何映画? でもおもしれえ 『ゲット・アウト』

 

おれはあまり人の顔の区別がつかない。実生活で一回会っただけの人の顔は覚えられないし、ましてや映像作品中の、とくにおれと異人種の顔を見分けるのはかなり難しい。

そんなおれにとって、この映画の冒頭と、それに連なるシーンというのは、やや意味不明だった。「時系列を戻しているのかな?」とか思った。いや、伏線だよ、それ。

というわけで、サスペンス、ホラー、人種差別問題、コメディ、サイコ……何映画かわからんが、『ゲット・アウト』である。

筋書きとしてはこうだ。黒人男性が白人女性の恋人の実家に初めて行く。行った先で……これ以上は言えねえや。

というわけで、おれが詳細をあげつらってどうこう言わないし、言いたくないというのは、おれが面白いと思い、なおかつこの面白さをおれの書く感想文で損ねてはいけないという意思の表れなのである。つまりは、面白いから見てみろよ、という話だ。それでおしまいだ。

と、いうところなのだけれど、Blue-rayの特典映像だかに含まれているカットされたシーンの監督解説、これも面白かった。ラストシーンにしても、何パターンも撮っている。ジャッキー・チェン作品のNG集とはちと違う(NG集も面白いけどな)。どれも、本採用されてもよかったようなバージョンだ。「映画というのは、こんなにいろいろのバージョンを撮っておくものなのか」と驚いた。そして、それらに対して、「このバージョンはこれこれこういうところがいいが、これこれこういう理由でボツにした」と、理路整然に語る監督、それがおもしろい。

正直、おれはラストシーンについて、ボツになった第一候補のような展開になるのではないかと思っていた。が、それはボツになった。とはいえ、おれにとっては、そのボツの方が予想された結末であって、そちらの方が「本当の」結末に思えてしまう。もちろん、本編のあとに見たから印象に残るというのもある(ボツのラストシーンを見てから本編を見始める人もいないだろうが)。

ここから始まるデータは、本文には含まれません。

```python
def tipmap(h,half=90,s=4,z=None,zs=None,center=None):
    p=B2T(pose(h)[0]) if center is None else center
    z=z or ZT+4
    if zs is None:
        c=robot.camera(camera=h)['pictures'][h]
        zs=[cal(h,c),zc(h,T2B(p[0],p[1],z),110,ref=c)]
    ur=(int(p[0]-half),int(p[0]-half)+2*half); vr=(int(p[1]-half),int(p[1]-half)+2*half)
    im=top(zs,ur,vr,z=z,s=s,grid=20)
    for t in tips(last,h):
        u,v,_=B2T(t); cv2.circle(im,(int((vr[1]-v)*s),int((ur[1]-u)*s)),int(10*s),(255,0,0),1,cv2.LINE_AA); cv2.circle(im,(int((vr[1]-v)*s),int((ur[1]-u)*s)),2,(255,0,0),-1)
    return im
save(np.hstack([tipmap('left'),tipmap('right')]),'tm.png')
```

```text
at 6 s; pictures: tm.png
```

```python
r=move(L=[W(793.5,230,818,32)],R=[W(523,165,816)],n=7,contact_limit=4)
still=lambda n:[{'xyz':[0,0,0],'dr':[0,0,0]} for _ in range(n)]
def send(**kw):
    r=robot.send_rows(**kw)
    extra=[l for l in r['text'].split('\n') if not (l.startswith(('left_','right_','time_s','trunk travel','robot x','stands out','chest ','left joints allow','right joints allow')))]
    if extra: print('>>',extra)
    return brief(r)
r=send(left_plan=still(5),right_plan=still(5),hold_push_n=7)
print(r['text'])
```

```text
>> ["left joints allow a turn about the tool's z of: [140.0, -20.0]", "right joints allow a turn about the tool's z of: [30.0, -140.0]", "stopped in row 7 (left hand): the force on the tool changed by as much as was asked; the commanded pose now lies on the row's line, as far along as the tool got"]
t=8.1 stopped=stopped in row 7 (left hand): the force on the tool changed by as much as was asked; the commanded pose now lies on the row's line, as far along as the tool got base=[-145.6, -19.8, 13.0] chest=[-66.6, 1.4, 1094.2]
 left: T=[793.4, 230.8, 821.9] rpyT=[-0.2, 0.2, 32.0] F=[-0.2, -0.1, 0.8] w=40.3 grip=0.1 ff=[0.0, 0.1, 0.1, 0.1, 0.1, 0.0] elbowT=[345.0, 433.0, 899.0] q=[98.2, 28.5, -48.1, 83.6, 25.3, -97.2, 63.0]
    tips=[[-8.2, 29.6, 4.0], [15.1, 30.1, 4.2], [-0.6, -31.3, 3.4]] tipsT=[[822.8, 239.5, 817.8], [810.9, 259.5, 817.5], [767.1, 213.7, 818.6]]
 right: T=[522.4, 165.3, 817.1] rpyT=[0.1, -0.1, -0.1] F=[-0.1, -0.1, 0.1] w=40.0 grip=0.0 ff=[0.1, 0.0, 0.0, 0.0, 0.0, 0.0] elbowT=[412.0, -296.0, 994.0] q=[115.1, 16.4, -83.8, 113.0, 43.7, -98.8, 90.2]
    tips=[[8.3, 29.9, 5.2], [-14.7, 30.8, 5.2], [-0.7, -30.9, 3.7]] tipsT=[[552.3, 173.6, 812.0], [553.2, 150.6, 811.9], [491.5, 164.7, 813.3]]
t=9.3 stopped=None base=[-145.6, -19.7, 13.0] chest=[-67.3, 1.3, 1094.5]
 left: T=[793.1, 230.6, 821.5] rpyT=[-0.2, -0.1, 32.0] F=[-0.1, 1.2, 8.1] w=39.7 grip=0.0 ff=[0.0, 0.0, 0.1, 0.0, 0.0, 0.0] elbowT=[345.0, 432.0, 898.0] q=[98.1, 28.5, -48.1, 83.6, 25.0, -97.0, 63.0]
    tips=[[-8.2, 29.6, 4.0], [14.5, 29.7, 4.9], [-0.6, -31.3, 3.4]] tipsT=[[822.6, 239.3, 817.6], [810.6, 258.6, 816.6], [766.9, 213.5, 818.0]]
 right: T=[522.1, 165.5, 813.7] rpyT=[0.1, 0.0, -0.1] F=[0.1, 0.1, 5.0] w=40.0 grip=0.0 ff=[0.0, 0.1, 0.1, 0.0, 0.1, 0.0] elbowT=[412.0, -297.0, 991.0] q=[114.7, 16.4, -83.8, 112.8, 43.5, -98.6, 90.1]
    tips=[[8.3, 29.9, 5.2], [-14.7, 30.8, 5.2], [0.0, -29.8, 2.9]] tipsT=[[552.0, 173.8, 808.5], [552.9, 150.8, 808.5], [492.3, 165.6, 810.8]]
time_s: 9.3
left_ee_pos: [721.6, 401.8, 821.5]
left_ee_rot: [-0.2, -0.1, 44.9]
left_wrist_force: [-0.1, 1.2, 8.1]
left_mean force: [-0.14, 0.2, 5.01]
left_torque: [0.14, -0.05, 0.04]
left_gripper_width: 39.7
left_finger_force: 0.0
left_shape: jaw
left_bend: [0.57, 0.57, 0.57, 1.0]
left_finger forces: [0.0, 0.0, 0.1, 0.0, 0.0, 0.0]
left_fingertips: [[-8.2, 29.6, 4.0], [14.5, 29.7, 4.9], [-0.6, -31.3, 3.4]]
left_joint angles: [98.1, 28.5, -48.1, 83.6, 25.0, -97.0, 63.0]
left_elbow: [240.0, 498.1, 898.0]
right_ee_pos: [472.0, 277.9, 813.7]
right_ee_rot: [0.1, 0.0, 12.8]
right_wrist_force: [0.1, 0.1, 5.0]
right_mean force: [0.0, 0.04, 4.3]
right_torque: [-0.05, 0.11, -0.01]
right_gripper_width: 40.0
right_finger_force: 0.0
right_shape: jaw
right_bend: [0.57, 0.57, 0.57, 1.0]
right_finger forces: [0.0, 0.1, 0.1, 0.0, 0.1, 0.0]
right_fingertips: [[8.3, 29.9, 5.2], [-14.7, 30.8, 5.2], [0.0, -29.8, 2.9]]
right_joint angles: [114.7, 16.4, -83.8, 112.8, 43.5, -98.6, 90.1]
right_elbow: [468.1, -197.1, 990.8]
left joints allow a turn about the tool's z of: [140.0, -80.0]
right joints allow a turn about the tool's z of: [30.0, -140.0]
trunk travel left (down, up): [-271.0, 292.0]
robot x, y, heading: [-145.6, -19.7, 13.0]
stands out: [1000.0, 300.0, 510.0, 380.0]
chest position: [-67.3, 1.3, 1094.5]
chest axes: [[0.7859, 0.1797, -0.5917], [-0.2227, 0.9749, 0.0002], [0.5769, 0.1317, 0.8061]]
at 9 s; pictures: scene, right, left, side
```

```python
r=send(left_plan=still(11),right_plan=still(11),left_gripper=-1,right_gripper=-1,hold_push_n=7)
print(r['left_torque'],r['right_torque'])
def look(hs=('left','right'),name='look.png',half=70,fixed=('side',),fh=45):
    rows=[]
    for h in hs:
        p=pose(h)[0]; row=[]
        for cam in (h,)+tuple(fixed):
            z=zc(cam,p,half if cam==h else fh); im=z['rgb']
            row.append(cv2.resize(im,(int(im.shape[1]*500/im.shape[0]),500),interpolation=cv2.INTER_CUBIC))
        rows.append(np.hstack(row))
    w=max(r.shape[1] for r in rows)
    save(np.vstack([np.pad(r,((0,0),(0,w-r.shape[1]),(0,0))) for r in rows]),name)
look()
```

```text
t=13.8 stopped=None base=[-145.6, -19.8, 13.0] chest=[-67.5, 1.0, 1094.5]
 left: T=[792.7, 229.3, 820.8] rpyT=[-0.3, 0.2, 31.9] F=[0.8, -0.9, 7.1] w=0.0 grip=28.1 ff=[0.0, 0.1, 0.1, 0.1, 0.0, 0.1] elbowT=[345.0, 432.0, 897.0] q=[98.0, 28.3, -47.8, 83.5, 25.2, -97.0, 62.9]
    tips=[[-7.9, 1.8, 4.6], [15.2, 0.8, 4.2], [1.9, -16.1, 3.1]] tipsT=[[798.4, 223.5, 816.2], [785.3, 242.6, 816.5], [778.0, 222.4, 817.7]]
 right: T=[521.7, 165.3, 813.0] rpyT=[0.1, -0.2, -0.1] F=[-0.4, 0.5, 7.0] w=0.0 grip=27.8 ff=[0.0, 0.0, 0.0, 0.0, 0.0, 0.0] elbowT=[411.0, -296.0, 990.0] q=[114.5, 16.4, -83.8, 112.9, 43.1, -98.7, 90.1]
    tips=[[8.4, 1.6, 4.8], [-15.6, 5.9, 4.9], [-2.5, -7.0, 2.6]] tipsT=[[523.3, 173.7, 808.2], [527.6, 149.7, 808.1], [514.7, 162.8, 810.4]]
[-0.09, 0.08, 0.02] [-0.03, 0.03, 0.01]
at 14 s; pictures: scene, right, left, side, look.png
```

しかしまあ、いろいろのボツシーンについて「作品全体にそぐわなかった」、「品位を保てなかった」という理由をあげる監督のコメント、それについていちいち頷けるわけである。逆算すれば本編は納得の出来、ということになる。『ゲット・アウト』は面白かった。そう言っておく。そして、できればカットされたシーンの監督コメントと、チャンス・ザ・ラッパーが司会の舞台挨拶映像も見てほしいな、などと思うのである。以上。